4

I want to run some tikz code with multiple arguments in a key, but I want some of the arguments to have defaults. I think I understand how to do this when the code has one argument, but is there a way when it has multiple arguments?

Here's the idea:

\documentclass{article}

\usepackage{tikz}

\tikzset{
  weird/.code n args={4}{
    \draw #1 -- #2 -- #3 --#4;
  },
  % weird/.default#3={(0,0)},  %want my third default to be "(0,0)"
  % weird/.default#4={cycle}   %want my fourth default to be "cycle"
}

\begin{document}
  \[
  \begin{tikzpicture}
    \node[weird={(1,0)}{(2,1)}{(3,0)}{(1,0)}]  {};
%   \node[weird={(2,0)}{(3,1)}{(4,0)}]  {};     %want this to use cycle
%   \node[weird={(2,0)}{(3,1)}]  {};            %want this to use (0,0) and cycle  
  \end{tikzpicture}
  \]
\end{document}

Thanks!

1
  • Are you aware of this answer? (I'm not saying that your question is a duplicate, I am just warning you that the answer you'll get may be a bit lengthy....) – user121799 Mar 9 '18 at 21:47
5

The tikz interface is not really designed to cope with optional arguments in this sense.
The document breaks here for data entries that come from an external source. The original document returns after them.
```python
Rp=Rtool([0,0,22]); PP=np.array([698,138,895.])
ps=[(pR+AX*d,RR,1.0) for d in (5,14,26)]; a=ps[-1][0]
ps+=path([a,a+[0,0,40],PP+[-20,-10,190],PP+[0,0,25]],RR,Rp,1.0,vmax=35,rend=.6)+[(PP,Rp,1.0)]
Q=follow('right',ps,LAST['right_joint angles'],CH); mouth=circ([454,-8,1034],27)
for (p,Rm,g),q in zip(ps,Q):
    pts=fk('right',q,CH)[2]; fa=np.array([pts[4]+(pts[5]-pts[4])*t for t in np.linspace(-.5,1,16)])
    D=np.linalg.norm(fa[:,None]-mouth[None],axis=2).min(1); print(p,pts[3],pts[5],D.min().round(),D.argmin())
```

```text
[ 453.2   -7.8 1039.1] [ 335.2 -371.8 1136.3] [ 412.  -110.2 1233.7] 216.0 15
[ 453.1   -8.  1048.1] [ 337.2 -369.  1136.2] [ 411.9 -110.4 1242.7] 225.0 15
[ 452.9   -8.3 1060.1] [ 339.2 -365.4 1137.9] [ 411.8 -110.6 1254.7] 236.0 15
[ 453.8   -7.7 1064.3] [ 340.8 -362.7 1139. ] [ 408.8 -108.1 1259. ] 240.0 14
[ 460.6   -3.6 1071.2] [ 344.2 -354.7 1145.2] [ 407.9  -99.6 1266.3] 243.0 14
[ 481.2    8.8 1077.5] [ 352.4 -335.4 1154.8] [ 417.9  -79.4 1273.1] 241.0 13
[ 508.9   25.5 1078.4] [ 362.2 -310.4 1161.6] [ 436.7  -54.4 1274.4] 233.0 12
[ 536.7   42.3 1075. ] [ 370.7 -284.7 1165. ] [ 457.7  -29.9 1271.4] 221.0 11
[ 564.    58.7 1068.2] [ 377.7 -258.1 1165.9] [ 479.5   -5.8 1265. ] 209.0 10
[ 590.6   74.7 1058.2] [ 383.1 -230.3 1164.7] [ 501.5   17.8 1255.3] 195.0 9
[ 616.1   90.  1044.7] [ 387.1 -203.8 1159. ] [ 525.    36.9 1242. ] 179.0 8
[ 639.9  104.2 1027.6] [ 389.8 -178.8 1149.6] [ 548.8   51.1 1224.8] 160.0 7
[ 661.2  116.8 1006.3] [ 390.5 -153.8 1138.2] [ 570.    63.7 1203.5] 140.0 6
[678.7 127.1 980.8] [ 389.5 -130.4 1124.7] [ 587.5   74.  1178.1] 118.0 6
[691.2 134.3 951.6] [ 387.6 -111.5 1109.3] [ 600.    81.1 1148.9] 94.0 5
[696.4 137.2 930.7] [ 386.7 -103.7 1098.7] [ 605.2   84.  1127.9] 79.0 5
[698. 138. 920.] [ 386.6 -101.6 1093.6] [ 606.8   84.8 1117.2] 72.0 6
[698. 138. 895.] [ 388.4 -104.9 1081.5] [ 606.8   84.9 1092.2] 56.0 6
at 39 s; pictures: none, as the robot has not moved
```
If you want it to deal with optional arguments the recommended approach is to define some pgfkeys and then use key-value pairs; for example see How can I create a parent node in tikz with parts of the node designated for pointers?.

In your case you just want to loop over a set of points, and do different things when given a different number of points. Rather than trying to make weird accept four arguments, with two of them optional, I would have weird accept one argument, which is a comma separated list of points, which you then loop over and process using tex commands.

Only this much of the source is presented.